God sees no colours - Prologue

elhys

Prologue

L’aube du premier jour

Francis (1ère partie)

Paris, Communauté Internationale des Droits des Blancs (France), 20 janvier 2043

                Francis Dufresne passa une main dans ses cheveux, nouant sa serviette autour de sa taille.

- La Ligue des Guerriers du Soleil Noir, représentée par Bandele Kongo, son président, a décidé de recruter plus de dix mille nouveaux Massaï, qui rejoindront l’Armée du Gorille Noir dans quelques jours, en Côte d’Ivoire…

Il s’alluma une cigarette, éteignant le poste de télévision qui trônait au milieu de son salon.

- Enculés de noireaux ! grogna-t-il en recrachant une première volute de fumée.

S’approchant de la baie vitrée de son loft, il ouvrit la porte-fenêtre et sortit sur le balcon. Il vérifia que son fusil de sniper était chargé et prêt à l’emploi, puis s’accouda sur la rambarde.

                Ses yeux coururent le long du ghetto noir dans lequel étaient regroupés – entassés était un mot plus juste – tous les gorilles du pays. Francis était un ancien membre du GIGN. Lorsque le conflit mondial des couleurs avait éclaté, il avait été engagé par le gouvernement de la Communauté Internationale des Droits des Blancs afin de gérer la cité-prison de la banlieue parisienne qui avait été créée pour contenir les africains qui vivaient dans ce pays.

                En attendant de les rapatrier vers les Terres du Soleil Noir, ils devaient être contenus et tenus à l'écart de la foule. L’organisation de l’expulsion, encore trop gentille au goût de Dufresne, prenait du temps. Des conventions politiques se mettaient doucement en place, assurant la sécurité des rapatriés, garantissant aux autres territoires qu’il n’y aurait aucun blessé. Les accords amiables étaient passés, avec documents administratifs signés. 

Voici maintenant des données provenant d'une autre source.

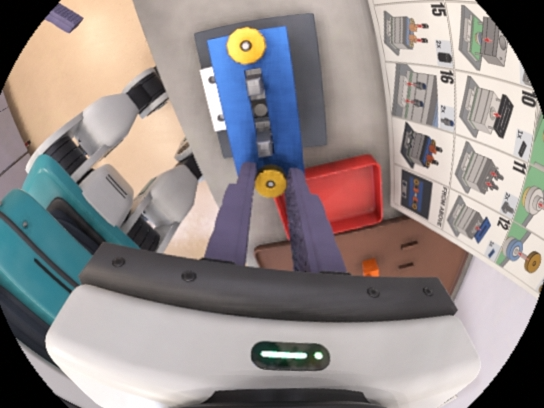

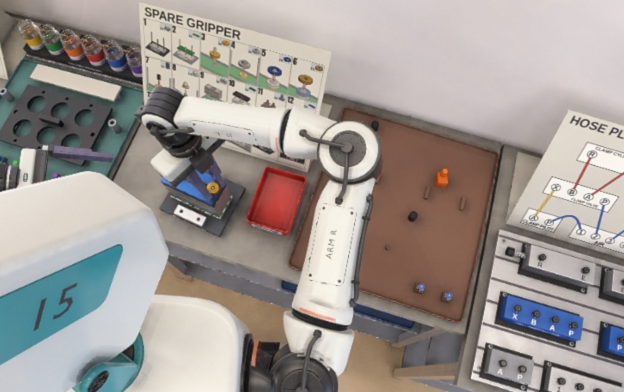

                Dehors, les gorilles couraient dans les rues. C’était jour de marché. Tout était surtaxé pour eux. C’était à ce moment précis que Francis devait être vigilant, prêt à tuer. Il avait ordre de tirer sur toute personne devenant violente ou gênante pour le bon déroulement de la vie en communauté. Aussi, Dufresne en tuait régulièrement trois ou quatre, histoire de s’éclater un peu. Les cadavres restaient au milieu des rues. On avait interdiction de dresser une sépulture pour un Noir ou un Jaune dans l’enceinte de la Communauté Internationale des Droits des Blancs.

                Le conflit mondial des couleurs avait fait ressortir le plus moche de ce que pouvait être l’humanité. On avait torturé, violé et tué des centaines de milliers de personnes dans le monde entier, uniquement parce qu’ils avaient une couleur de peau différente. A présent, afin d’éviter la précipitation de la guerre imminente, on protégeait les étrangers en vue de leur expulsion du pays, laissant le temps à tous les territoires de préparer leurs soldats et leurs armements.

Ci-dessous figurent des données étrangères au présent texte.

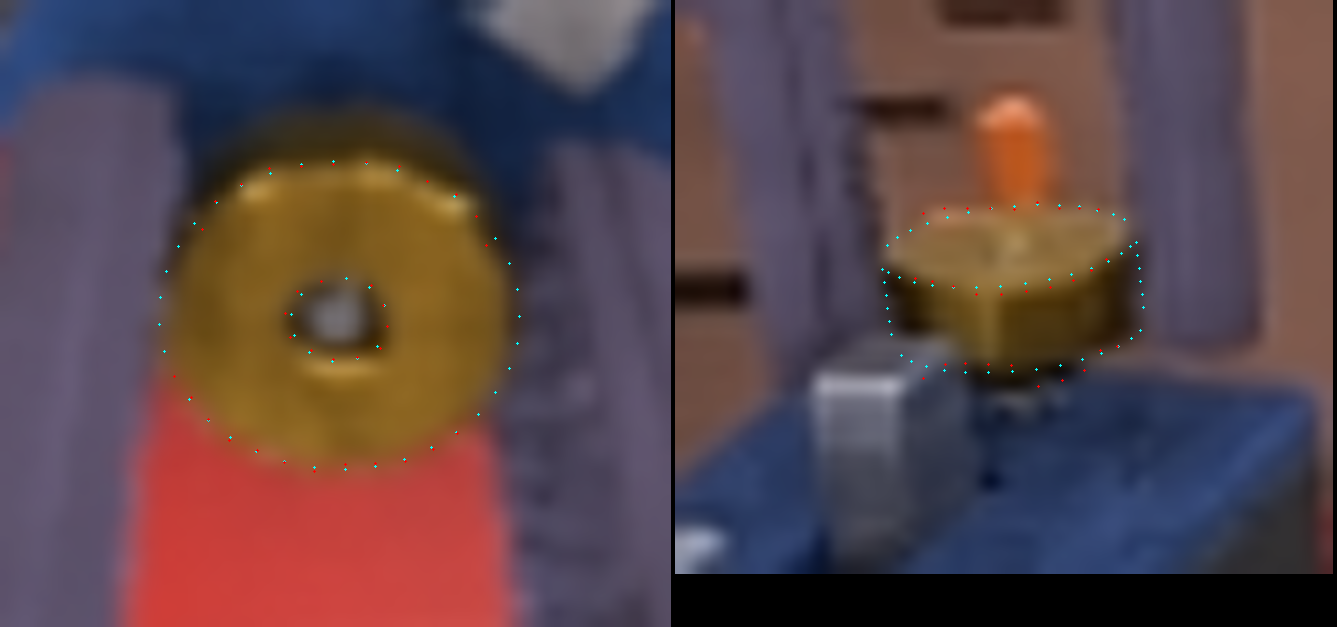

                Francis trouvait tout ça absurde. En tant que combattant expérimenté, il savait que, dans une bataille, tout se misait sur l’effet de surprise. Le principe était de se préparer plus vite que son adversaire et de frapper fort sitôt que l’on était prêt. C’était pourtant simple. Il suffisait pour cela de détruire quelque chose qui comptait aux yeux de l’ennemi. Exécuter des ressortissants noireaux serait une idée tout à fait louable si l’on voulait mettre le feu aux poudres et déstabiliser l’adversaire afin qu’il attaque sans avoir fini de se préparer.

                - Tu es là ? demanda une voix derrière lui. Tu surveilles ton bétail ?

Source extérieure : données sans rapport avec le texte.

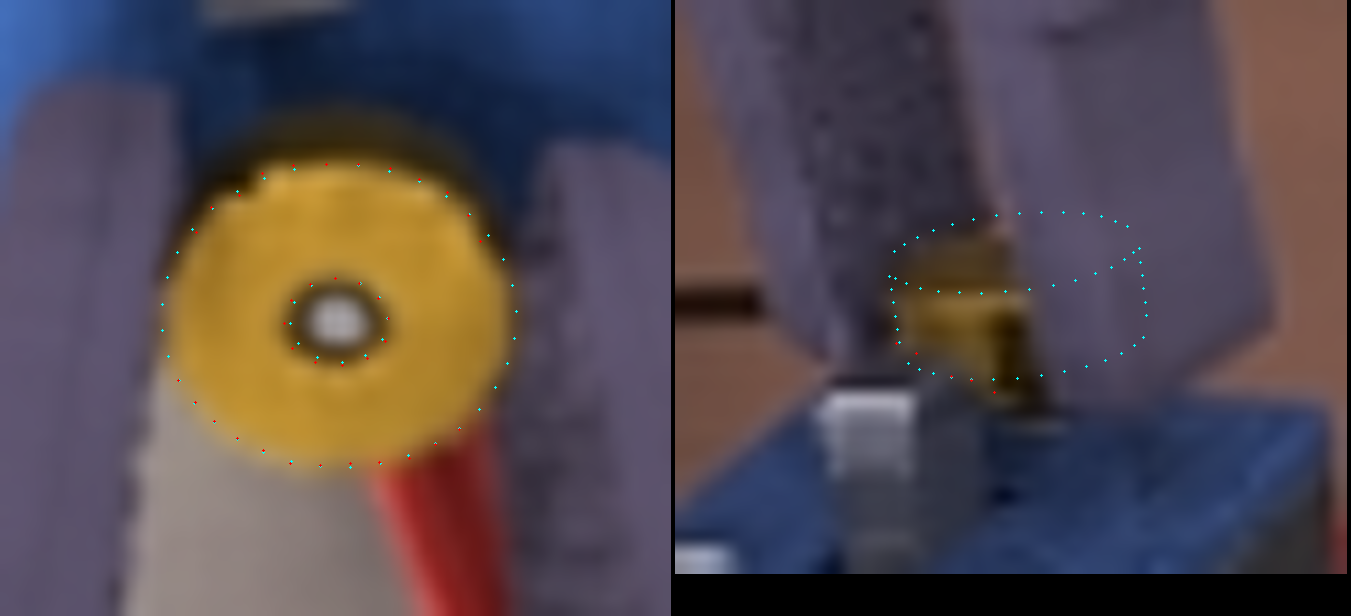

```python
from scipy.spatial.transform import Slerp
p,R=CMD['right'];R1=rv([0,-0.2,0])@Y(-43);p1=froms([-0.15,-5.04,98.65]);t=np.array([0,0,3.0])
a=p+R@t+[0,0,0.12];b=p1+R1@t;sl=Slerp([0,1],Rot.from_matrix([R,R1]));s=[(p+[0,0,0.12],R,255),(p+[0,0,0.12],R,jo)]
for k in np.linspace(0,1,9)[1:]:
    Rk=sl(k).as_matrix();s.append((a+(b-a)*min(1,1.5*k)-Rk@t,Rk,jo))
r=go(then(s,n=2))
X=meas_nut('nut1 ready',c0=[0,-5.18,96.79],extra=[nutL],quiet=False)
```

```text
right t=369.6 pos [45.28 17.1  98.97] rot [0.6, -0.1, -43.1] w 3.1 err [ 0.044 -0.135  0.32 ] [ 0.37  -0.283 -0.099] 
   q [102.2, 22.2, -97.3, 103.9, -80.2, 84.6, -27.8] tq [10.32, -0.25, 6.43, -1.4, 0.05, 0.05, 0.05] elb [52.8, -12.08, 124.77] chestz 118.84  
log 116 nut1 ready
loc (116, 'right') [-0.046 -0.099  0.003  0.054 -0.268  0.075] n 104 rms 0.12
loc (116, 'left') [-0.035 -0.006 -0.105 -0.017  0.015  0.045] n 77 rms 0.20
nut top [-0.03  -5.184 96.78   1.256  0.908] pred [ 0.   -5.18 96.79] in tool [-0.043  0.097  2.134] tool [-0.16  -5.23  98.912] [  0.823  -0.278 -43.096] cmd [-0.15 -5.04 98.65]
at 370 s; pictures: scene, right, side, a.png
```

Jeanne Laroche se dirigeait vers lui, entièrement nue. Elle passa les bras autour de lui, posant ses mains sur son torse musclé. Ils avaient passé la nuit ensemble, collés l’un à l’autre. Il pivota et lui déposa un tendre baiser sur les lèvres. Il passa une main dans sa longue chevelure rousse puis lui sourit.

- Pas le choix, c’est l’boulot ! dit-il.

                La jeune femme prit la cigarette de Francis et tira une bouffée.

- Ils sont si écœurants... cracha-t-elle, en même temps que la fumée. Je n’aime pas qu’ils soient là, si près de nous, de nos enfants…

Francis regarda Jeanne dans les yeux. Elle paraissait les détester profondément. Cela s’ancrait plus loin en elle, plus loin dans son passé, bien avant le conflit mondial des couleurs. Cela lui faisait presque peur. La guerre qui se préparait s’avèrerait très dure, pour tout le monde.

                - Nous les éliminerons ! dit-il tendrement, caressant délicatement les reins de sa fiancée. Ces sauvages crèveront !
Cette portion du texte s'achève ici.